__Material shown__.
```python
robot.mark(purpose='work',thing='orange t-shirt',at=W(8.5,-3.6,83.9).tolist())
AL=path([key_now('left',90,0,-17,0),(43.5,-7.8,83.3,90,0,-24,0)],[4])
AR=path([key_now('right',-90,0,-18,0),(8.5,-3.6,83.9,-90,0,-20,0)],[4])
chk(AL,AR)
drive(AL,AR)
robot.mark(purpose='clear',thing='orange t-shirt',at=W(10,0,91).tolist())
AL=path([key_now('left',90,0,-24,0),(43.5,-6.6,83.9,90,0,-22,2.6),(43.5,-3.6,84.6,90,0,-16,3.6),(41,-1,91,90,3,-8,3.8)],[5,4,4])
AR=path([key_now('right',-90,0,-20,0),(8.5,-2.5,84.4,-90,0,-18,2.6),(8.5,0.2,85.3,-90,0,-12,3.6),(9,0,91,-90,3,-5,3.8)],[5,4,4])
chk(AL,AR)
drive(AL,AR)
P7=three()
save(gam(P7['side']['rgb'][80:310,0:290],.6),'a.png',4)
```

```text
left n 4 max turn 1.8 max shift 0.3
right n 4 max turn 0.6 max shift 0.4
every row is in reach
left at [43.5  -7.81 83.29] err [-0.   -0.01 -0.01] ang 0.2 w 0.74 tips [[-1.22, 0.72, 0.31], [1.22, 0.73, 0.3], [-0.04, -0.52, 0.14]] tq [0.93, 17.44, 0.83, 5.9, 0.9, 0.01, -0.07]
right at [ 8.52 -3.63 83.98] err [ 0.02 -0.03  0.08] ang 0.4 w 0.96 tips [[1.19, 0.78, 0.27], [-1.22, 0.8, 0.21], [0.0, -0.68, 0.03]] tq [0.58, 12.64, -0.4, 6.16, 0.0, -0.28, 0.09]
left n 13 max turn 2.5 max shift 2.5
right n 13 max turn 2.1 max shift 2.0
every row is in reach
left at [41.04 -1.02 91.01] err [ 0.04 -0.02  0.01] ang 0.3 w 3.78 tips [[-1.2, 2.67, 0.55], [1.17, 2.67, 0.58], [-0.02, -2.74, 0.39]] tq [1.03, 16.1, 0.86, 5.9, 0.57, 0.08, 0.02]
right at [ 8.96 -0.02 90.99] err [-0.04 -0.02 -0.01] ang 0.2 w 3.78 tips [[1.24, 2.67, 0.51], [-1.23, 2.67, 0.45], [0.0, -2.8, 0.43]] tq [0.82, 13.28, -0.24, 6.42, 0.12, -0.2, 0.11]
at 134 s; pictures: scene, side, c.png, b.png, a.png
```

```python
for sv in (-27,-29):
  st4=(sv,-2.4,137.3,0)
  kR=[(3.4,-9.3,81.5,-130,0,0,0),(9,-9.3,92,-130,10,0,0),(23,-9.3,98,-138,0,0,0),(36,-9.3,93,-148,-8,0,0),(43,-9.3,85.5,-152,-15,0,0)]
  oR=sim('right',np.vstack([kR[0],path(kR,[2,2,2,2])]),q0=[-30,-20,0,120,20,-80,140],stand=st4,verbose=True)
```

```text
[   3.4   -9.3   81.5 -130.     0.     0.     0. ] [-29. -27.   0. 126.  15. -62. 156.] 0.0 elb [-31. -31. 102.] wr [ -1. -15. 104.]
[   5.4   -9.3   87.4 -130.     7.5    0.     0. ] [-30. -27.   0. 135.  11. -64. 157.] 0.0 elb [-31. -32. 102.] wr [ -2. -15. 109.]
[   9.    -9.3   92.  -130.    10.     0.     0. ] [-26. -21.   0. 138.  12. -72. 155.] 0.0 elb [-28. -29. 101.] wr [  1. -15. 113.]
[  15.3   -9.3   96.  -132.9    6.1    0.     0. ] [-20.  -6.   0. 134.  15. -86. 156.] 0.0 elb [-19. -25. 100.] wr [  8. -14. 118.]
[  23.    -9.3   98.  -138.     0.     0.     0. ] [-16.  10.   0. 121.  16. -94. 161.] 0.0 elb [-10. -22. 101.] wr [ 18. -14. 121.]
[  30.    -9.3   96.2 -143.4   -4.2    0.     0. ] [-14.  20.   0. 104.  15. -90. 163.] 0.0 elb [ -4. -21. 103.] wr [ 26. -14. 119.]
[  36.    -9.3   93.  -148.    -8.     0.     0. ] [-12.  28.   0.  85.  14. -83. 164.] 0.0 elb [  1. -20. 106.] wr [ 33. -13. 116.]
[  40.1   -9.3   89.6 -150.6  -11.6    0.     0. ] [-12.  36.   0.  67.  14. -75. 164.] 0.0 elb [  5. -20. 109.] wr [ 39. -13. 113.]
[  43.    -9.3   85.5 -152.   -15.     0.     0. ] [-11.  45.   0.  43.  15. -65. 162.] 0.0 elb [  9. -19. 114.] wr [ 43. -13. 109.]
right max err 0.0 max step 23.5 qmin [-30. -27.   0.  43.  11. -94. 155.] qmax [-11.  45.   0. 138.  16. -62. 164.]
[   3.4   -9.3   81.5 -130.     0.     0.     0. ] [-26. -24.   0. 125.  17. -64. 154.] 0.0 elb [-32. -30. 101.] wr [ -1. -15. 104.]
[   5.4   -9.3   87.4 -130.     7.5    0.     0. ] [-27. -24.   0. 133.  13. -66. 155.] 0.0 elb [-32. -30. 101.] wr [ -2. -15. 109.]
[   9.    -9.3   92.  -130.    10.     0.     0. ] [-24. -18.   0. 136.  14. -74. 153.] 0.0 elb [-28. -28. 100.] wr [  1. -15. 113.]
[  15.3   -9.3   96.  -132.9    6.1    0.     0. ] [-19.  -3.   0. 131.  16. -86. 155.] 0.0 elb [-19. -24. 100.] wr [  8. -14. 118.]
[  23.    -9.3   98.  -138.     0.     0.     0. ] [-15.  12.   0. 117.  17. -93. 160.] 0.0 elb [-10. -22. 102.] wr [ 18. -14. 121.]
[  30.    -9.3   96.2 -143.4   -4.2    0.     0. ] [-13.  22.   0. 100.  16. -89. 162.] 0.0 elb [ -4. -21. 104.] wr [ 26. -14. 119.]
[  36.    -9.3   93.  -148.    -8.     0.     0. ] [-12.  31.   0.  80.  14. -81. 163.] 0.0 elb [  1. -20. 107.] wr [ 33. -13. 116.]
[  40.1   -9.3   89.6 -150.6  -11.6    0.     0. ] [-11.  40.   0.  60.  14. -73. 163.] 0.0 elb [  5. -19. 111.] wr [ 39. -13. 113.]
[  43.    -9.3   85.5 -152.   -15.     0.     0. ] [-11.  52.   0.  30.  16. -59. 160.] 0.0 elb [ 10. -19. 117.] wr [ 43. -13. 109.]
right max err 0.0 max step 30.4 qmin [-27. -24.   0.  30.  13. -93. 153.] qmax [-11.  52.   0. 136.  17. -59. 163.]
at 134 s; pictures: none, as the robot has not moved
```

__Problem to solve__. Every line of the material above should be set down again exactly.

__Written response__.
```python
robot.mark(purpose='work',thing='orange t-shirt',at=W(8.5,-3.6,83.9).tolist())
AL=path([key_now('left',90,0,-17,0),(43.5,-7.8,83.3,90,0,-24,0)],[4])
AR=path([key_now('right',-90,0,-18,0),(8.5,-3.6,83.9,-90,0,-20,0)],[4])
chk(AL,AR)
drive(AL,AR)
robot.mark(purpose='clear',thing='orange t-shirt',at=W(10,0,91).tolist())
AL=path([key_now('left',90,0,-24,0),(43.5,-6.6,83.9,90,0,-22,2.6),(43.5,-3.6,84.6,90,0,-16,3.6),(41,-1,91,90,3,-8,3.8)],[5,4,4])
AR=path([key_now('right',-90,0,-20,0),(8.5,-2.5,84.4,-90,0,-18,2.6),(8.5,0.2,85.3,-90,0,-12,3.6),(9,0,91,-90,3,-5,3.8)],[5,4,4])
chk(AL,AR)
drive(AL,AR)
P7=three()
save(gam(P7['side']['rgb'][80:310,0:290],.6),'a.png',4)
```

```text
left n 4 max turn 1.8 max shift 0.3
right n 4 max turn 0.6 max shift 0.4
every row is in reach
left at [43.5  -7.81 83.29] err [-0.   -0.01 -0.01] ang 0.2 w 0.74 tips [[-1.22, 0.72, 0.31], [1.22, 0.73, 0.3], [-0.04, -0.52, 0.14]] tq [0.93, 17.44, 0.83, 5.9, 0.9, 0.01, -0.07]
right at [ 8.52 -3.63 83.98] err [ 0.02 -0.03  0.08] ang 0.4 w 0.96 tips [[1.19, 0.78, 0.27], [-1.22, 0.8, 0.21], [0.0, -0.68, 0.03]] tq [0.58, 12.64, -0.4, 6.16, 0.0, -0.28, 0.09]
left n 13 max turn 2.5 max shift 2.5
right n 13 max turn 2.1 max shift 2.0
every row is in reach
left at [41.04 -1.02 91.01] err [ 0.04 -0.02  0.01] ang 0.3 w 3.78 tips [[-1.2, 2.67, 0.55], [1.17, 2.67, 0.58], [-0.02, -2.74, 0.39]] tq [1.03, 16.1, 0.86, 5.9, 0.57, 0.08, 0.02]
right at [ 8.96 -0.02 90.99] err [-0.04 -0.02 -0.01] ang 0.2 w 3.78 tips [[1.24, 2.67, 0.51], [-1.23, 2.67, 0.45], [0.0, -2.8, 0.43]] tq [0.82, 13.28, -0.24, 6.42, 0.12, -0.2, 0.11]
at 134 s; pictures: scene, side, c.png, b.png, a.png
```

```python
for sv in (-27,-29):
  st4=(sv,-2.4,137.3,0)
  kR=[(3.4,-9.3,81.5,-130,0,0,0),(9,-9.3,92,-130,10,0,0),(23,-9.3,98,-138,0,0,0),(36,-9.3,93,-148,-8,0,0),(43,-9.3,85.5,-152,-15,0,0)]
  oR=sim('right',np.vstack([kR[0],path(kR,[2,2,2,2])]),q0=[-30,-20,0,120,20,-80,140],stand=st4,verbose=True)
```

```text
[   3.4   -9.3   81.5 -130.     0.     0.     0. ] [-29. -27.   0. 126.  15. -62. 156.] 0.0 elb [-31. -31. 102.] wr [ -1. -15. 104.]
[   5.4   -9.3   87.4 -130.     7.5    0.     0. ] [-30. -27.   0. 135.  11. -64. 157.] 0.0 elb [-31. -32. 102.] wr [ -2. -15. 109.]
[   9.    -9.3   92.  -130.    10.     0.     0. ] [-26. -21.   0. 138.  12. -72. 155.] 0.0 elb [-28. -29. 101.] wr [  1. -15. 113.]
[  15.3   -9.3   96.  -132.9    6.1    0.     0. ] [-20.  -6.   0. 134.  15. -86. 156.] 0.0 elb [-19. -25. 100.] wr [  8. -14. 118.]
[  23.    -9.3   98.  -138.     0.     0.     0. ] [-16.  10.   0. 121.  16. -94. 161.] 0.0 elb [-10. -22. 101.] wr [ 18. -14. 121.]
[  30.    -9.3   96.2 -143.4   -4.2    0.     0. ] [-14.  20.   0. 104.  15. -90. 163.] 0.0 elb [ -4. -21. 103.] wr [ 26. -14. 119.]
[  36.    -9.3   93.  -148.    -8.     0.     0. ] [-12.  28.   0.  85.  14. -83. 164.] 0.0 elb [  1. -20. 106.] wr [ 33. -13. 116.]
[  40.1   -9.3   89.6 -150.6  -11.6    0.     0. ] [-12.  36.   0.  67.  14. -75. 164.] 0.0 elb [  5. -20. 109.] wr [ 39. -13. 113.]
[  43.    -9.3   85.5 -152.   -15.     0.     0. ] [-11.  45.   0.  43.  15. -65. 162.] 0.0 elb [  9. -19. 114.] wr [ 43. -13. 109.]
right max err 0.0 max step 23.5 qmin [-30. -27.   0.  43.  11. -94. 155.] qmax [-11.  45.   0. 138.  16. -62. 164.]
[   3.4   -9.3   81.5 -130.     0.     0.     0. ] [-26. -24.   0. 125.  17. -64. 154.] 0.0 elb [-32. -30. 101.] wr [ -1. -15. 104.]
[   5.4   -9.3   87.4 -130.     7.5    0.     0. ] [-27. -24.   0. 133.  13. -66. 155.] 0.0 elb [-32. -30. 101.] wr [ -2. -15. 109.]
[   9.    -9.3   92.  -130.    10.     0.     0. ] [-24. -18.   0. 136.  14. -74. 153.] 0.0 elb [-28. -28. 100.] wr [  1. -15. 113.]
[  15.3   -9.3   96.  -132.9    6.1    0.     0. ] [-19.  -3.   0. 131.  16. -86. 155.] 0.0 elb [-19. -24. 100.] wr [  8. -14. 118.]
[  23.    -9.3   98.  -138.     0.     0.     0. ] [-15.  12.   0. 117.  17. -93. 160.] 0.0 elb [-10. -22. 102.] wr [ 18. -14. 121.]
[  30.    -9.3   96.2 -143.4   -4.2    0.     0. ] [-13.  22.   0. 100.  16. -89. 162.] 0.0 elb [ -4. -21. 104.] wr [ 26. -14. 119.]
[  36.    -9.3   93.  -148.    -8.     0.     0. ] [-12.  31.   0.  80.  14. -81. 163.] 0.0 elb [  1. -20. 107.] wr [ 33. -13. 116.]
[  40.1   -9.3   89.6 -150.6  -11.6    0.     0. ] [-11.  40.   0.  60.  14. -73. 163.] 0.0 elb [  5. -19. 111.] wr [ 39. -13. 113.]
[  43.    -9.3   85.5 -152.   -15.     0.     0. ] [-11.  52.   0.  30.  16. -59. 160.] 0.0 elb [ 10. -19. 117.] wr [ 43. -13. 109.]
right max err 0.0 max step 30.4 qmin [-27. -24.   0.  30.  13. -93. 153.] qmax [-11.  52.   0. 136.  17. -59. 163.]
at 134 s; pictures: none, as the robot has not moved
```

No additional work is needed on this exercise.